Além de solicitar auxílio de alguém com especialização em áreas da ajuda humana, o que uma pessoa regenerada poderá fazer para auxiliar alguém que mostre sinais de ameaça à própria vida? Primeiro, despertar esperança e responsabilidade por meio de confiar nela acerca de uma ação objetiva (p.e., “Prometa-me que você não fará nada que o fira e, se estiver sob essa tentação, ligue-me e espere-me”). Quando esse alguém estiver em condições de conversar, alimente a conversa de maneira sensata e amorosa. Não tente argumentar; faça perguntas que demonstrem as contradições e falsidades do seu autoengano. Conduza-o a desassociar as noções de dor e de necessidades sentidas; lembre-lhe de como Jesus suportou a dor como suprimento para a nossa verdadeira necessidade. Em uma intervenção pessoal, leve em conta que a redução realista do nível de sofrimento poderá mover a pessoa a escolher a vida (p.e., quando uma pessoa querida, cujo filho havia suicidado, perguntou-me: A dor não passa? respondi-lhe: Não, a dor não passa, mas a promessa de Deus é que ele aumenta a força dos ombros para que a possamos suportar – 1Co 10.13). Finalmente, mantenha em mente que é a Palavra de Deus, e não a sua, e que é o Espírito Santo, e não você, que são os poderes que Deus usa para, por meio de você, alcançar o coração do outro.

Ao considerar o tema do suicídio, a pessoa regenerada terá de manter os ouvidos atentos às palavras de Paulo:

Porque não queremos, irmãos, que ignoreis a natureza da tribulação que nos sobreveio na Ásia, porquanto foi acima das nossas forças, a ponto de desesperarmos até da própria vida (2Co 1.8).
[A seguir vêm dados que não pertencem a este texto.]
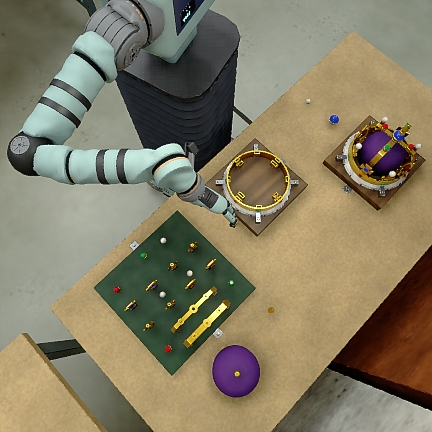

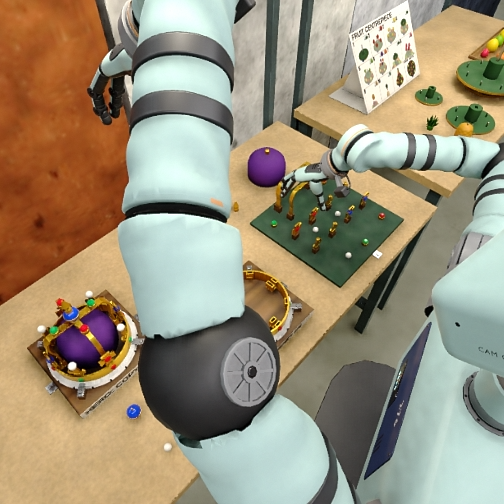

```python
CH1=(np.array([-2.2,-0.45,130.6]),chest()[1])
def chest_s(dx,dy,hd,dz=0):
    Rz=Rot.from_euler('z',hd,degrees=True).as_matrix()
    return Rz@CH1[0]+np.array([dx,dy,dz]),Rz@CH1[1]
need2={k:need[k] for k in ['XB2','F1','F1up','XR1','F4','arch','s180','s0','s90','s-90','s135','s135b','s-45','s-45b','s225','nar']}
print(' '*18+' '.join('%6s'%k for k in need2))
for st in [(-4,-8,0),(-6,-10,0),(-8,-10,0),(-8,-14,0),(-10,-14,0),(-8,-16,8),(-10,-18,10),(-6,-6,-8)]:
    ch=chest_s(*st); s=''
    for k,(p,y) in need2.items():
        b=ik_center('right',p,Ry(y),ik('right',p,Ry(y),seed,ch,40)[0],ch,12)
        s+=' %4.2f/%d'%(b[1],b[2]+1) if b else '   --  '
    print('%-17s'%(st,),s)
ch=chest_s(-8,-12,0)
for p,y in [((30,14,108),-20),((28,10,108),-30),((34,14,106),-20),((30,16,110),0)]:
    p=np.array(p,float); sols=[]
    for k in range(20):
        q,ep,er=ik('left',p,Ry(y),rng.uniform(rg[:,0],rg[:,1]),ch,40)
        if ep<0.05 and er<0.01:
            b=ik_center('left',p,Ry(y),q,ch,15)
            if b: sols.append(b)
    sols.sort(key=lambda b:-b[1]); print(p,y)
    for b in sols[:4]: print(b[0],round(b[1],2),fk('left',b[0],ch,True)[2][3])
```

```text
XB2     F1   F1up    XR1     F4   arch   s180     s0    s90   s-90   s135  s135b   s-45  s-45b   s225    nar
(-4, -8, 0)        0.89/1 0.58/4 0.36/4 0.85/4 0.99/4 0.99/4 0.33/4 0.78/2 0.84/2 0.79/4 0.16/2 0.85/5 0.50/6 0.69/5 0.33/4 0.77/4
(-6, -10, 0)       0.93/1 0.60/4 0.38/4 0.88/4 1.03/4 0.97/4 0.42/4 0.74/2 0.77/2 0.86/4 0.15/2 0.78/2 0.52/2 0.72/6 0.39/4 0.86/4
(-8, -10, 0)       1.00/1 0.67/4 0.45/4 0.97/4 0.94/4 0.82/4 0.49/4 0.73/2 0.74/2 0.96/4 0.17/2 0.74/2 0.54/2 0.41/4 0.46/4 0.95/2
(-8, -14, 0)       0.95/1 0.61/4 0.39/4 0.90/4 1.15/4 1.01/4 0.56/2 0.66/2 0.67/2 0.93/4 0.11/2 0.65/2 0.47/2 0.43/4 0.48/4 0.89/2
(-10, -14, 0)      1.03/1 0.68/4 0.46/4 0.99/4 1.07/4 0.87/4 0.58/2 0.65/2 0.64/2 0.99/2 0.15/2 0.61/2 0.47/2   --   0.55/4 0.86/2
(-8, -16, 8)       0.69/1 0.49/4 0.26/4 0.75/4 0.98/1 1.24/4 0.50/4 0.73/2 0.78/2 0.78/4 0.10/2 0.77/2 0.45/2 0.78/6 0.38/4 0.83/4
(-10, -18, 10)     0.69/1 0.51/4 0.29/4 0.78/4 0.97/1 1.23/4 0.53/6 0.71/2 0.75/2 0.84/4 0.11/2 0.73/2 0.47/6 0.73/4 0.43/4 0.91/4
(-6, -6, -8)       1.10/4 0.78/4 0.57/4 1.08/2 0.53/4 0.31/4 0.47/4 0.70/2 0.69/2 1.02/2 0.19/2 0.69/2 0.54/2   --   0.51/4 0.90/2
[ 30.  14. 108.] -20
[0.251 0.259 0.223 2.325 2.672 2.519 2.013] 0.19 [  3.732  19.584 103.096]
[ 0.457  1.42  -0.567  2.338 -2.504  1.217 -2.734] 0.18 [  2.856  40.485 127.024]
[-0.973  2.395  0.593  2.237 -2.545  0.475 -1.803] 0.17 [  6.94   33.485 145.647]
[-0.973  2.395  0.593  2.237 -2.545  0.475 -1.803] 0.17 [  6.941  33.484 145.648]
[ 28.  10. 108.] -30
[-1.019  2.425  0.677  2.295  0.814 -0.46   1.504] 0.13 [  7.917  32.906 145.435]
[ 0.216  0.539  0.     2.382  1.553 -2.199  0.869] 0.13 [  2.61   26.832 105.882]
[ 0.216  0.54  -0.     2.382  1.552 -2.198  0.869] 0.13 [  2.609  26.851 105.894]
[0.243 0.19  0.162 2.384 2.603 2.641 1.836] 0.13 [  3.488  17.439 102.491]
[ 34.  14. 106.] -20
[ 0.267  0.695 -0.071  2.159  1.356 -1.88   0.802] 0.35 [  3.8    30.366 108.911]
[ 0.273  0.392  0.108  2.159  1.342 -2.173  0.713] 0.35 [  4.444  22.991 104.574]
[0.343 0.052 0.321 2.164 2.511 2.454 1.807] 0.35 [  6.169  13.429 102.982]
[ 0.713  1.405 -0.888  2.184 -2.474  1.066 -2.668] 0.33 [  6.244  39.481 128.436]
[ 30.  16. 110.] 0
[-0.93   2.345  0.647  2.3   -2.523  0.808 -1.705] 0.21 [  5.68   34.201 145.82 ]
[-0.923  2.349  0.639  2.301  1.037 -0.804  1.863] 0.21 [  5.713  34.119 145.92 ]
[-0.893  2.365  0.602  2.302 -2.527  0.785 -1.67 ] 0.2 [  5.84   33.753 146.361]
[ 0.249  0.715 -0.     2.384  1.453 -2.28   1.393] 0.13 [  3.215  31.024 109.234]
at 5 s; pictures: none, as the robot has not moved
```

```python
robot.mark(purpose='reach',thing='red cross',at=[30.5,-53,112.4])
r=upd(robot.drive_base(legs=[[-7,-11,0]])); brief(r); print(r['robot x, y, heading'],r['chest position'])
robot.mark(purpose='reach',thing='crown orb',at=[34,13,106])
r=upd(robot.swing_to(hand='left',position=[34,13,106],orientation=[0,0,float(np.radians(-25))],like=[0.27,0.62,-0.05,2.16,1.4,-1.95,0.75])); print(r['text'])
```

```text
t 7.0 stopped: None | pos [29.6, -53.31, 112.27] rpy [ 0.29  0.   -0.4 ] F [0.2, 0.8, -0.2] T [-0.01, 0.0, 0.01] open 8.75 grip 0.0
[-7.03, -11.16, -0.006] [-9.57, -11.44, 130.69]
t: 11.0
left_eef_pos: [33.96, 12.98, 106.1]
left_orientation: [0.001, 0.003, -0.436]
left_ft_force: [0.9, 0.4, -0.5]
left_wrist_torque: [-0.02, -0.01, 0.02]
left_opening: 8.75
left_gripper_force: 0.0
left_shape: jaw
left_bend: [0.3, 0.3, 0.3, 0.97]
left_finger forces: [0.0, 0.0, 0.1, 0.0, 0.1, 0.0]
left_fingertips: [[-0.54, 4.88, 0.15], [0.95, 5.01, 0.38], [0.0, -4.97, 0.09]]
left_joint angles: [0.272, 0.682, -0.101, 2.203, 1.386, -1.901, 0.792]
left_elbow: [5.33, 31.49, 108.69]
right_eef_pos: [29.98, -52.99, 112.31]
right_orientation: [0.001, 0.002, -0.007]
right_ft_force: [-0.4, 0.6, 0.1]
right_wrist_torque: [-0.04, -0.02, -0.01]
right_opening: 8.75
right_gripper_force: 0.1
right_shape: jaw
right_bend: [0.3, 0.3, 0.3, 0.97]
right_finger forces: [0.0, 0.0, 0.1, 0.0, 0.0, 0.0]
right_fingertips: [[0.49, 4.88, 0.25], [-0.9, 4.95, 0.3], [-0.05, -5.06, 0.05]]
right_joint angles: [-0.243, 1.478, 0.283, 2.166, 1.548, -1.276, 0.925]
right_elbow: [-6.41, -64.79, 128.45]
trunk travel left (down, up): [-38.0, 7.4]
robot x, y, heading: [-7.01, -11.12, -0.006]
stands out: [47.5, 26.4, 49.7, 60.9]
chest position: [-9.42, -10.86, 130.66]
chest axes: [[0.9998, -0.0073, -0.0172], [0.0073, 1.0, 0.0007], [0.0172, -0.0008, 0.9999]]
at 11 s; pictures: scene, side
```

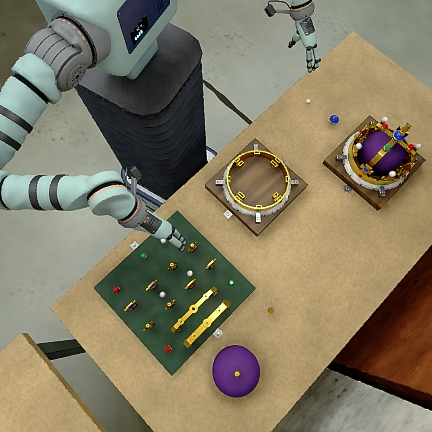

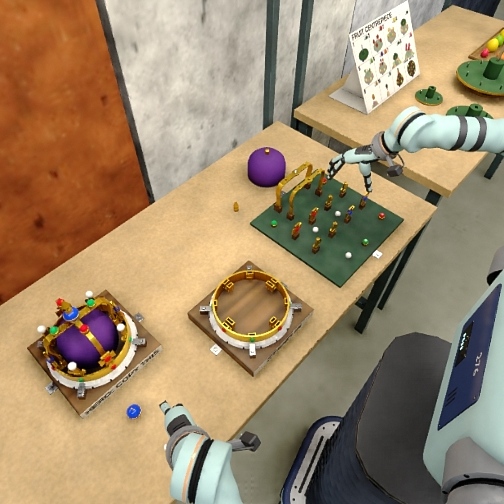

Somente o Senhor tem a última Palavra sobre alguém que tirou a própria vida. Somente o Senhor sabe sobre salvação ou perdição de uma pessoa. Somente o Senhor conhece as profundezas das afeições que moveram alguém ao suicídio. Nós, os sobreviventes, somos instados a cuidar de nós mesmos e da doutrina, e a cuidar uns dos outros. Ah! Que eu faça isto, em humilde oração!